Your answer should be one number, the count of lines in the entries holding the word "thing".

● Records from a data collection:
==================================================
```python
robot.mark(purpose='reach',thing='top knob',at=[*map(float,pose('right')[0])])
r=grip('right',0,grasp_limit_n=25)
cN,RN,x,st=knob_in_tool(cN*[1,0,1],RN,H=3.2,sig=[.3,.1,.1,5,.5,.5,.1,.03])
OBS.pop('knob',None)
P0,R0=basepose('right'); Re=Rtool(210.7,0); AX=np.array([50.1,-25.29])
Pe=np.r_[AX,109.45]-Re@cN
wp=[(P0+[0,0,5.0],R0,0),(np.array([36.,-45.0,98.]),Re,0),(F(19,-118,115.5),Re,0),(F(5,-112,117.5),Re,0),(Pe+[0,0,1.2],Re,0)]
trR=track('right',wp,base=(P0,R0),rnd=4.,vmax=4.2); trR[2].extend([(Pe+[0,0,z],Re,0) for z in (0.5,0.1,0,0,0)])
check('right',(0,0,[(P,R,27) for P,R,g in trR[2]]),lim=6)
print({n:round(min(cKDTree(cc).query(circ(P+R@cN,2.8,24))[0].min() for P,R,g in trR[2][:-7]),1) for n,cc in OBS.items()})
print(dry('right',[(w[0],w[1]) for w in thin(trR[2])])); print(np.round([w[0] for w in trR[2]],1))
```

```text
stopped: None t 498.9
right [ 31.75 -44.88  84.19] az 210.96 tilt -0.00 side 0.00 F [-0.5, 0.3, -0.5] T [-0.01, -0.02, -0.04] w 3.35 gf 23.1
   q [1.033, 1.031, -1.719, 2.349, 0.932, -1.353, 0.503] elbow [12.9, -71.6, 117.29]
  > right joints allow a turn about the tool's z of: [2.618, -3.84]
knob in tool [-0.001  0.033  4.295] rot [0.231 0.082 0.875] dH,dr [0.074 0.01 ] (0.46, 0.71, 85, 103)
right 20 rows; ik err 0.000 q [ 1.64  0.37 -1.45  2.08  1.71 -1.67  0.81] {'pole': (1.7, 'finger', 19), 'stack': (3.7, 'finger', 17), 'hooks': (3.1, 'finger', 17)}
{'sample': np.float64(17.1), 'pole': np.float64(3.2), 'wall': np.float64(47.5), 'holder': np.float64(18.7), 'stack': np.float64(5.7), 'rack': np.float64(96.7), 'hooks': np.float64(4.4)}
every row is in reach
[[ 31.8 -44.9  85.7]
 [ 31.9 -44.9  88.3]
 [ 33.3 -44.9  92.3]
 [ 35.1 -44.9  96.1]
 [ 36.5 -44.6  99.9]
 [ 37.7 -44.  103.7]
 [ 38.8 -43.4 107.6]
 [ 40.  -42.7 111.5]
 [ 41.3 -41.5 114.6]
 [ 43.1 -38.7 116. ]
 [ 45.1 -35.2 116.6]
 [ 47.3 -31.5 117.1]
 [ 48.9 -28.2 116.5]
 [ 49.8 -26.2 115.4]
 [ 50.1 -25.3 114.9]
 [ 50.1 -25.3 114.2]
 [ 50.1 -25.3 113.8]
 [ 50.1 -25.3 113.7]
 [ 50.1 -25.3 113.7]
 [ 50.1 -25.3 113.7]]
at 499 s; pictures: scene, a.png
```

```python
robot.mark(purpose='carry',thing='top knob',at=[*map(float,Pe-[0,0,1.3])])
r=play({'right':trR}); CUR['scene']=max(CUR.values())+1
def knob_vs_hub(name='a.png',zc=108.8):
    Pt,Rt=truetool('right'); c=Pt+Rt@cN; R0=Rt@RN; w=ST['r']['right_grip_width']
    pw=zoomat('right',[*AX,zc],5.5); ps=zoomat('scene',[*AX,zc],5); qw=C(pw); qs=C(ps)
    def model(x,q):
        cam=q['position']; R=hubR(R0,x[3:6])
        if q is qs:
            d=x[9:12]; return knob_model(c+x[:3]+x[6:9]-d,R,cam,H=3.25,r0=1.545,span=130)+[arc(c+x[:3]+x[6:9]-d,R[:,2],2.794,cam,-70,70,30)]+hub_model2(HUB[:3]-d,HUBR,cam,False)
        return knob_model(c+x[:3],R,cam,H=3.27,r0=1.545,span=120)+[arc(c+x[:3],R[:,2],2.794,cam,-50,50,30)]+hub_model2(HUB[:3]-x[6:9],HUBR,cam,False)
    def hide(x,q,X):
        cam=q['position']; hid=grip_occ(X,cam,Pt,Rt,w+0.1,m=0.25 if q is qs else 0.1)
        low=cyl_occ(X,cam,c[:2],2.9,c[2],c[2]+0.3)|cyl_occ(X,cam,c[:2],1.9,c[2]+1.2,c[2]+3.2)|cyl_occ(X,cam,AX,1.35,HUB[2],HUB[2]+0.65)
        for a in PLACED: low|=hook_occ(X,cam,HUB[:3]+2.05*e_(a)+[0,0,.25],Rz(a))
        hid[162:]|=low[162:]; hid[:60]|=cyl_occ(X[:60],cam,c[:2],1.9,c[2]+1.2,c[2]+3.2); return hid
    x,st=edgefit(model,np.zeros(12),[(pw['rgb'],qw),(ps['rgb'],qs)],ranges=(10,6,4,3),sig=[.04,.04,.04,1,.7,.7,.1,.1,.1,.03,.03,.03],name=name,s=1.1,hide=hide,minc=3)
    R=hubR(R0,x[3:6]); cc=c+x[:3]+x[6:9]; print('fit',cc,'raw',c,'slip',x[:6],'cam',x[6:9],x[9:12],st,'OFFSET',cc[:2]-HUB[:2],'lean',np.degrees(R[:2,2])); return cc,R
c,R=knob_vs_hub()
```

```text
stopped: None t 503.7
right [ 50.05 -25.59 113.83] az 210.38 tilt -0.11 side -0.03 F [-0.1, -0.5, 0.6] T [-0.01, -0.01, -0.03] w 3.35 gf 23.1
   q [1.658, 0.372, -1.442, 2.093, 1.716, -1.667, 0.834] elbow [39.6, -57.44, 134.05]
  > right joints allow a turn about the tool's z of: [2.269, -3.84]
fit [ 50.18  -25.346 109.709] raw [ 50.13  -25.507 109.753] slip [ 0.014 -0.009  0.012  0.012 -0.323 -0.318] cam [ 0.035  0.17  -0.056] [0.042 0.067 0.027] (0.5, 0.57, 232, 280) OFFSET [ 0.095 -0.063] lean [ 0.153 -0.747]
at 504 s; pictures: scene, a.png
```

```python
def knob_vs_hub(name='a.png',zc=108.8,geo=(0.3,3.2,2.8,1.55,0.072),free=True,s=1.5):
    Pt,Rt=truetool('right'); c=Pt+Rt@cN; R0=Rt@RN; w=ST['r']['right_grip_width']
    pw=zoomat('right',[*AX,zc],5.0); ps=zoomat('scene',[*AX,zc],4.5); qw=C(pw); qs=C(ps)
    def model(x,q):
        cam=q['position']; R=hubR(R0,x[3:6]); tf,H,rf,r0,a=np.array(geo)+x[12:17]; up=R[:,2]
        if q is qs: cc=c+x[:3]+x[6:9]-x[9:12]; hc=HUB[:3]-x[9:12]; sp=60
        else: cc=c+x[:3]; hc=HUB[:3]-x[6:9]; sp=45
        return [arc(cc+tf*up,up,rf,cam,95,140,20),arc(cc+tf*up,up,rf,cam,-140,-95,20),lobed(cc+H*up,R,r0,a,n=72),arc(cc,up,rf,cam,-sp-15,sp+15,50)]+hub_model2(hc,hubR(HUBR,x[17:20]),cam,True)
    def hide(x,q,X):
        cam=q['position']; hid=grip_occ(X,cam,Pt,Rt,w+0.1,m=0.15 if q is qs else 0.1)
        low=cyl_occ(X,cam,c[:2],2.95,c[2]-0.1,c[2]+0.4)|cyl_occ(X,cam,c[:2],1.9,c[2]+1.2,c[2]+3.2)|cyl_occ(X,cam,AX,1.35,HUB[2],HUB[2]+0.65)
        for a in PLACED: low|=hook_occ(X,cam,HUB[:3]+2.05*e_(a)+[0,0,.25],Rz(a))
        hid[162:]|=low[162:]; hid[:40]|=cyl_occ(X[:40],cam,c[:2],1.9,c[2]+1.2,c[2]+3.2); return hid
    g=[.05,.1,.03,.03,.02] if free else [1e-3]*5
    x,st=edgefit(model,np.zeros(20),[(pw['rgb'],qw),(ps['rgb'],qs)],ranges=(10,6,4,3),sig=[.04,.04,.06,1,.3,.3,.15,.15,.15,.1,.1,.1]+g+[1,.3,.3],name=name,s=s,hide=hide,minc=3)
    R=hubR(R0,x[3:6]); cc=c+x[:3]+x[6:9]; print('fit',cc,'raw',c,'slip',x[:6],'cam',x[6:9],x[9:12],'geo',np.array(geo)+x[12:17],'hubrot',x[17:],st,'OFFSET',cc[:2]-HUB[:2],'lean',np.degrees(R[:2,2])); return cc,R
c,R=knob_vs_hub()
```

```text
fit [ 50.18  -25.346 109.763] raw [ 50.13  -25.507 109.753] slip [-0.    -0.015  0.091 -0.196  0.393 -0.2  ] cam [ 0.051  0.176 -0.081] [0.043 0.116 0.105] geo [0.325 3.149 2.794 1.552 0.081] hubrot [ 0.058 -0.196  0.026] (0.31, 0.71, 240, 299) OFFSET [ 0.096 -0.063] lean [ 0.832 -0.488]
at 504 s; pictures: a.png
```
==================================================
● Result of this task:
2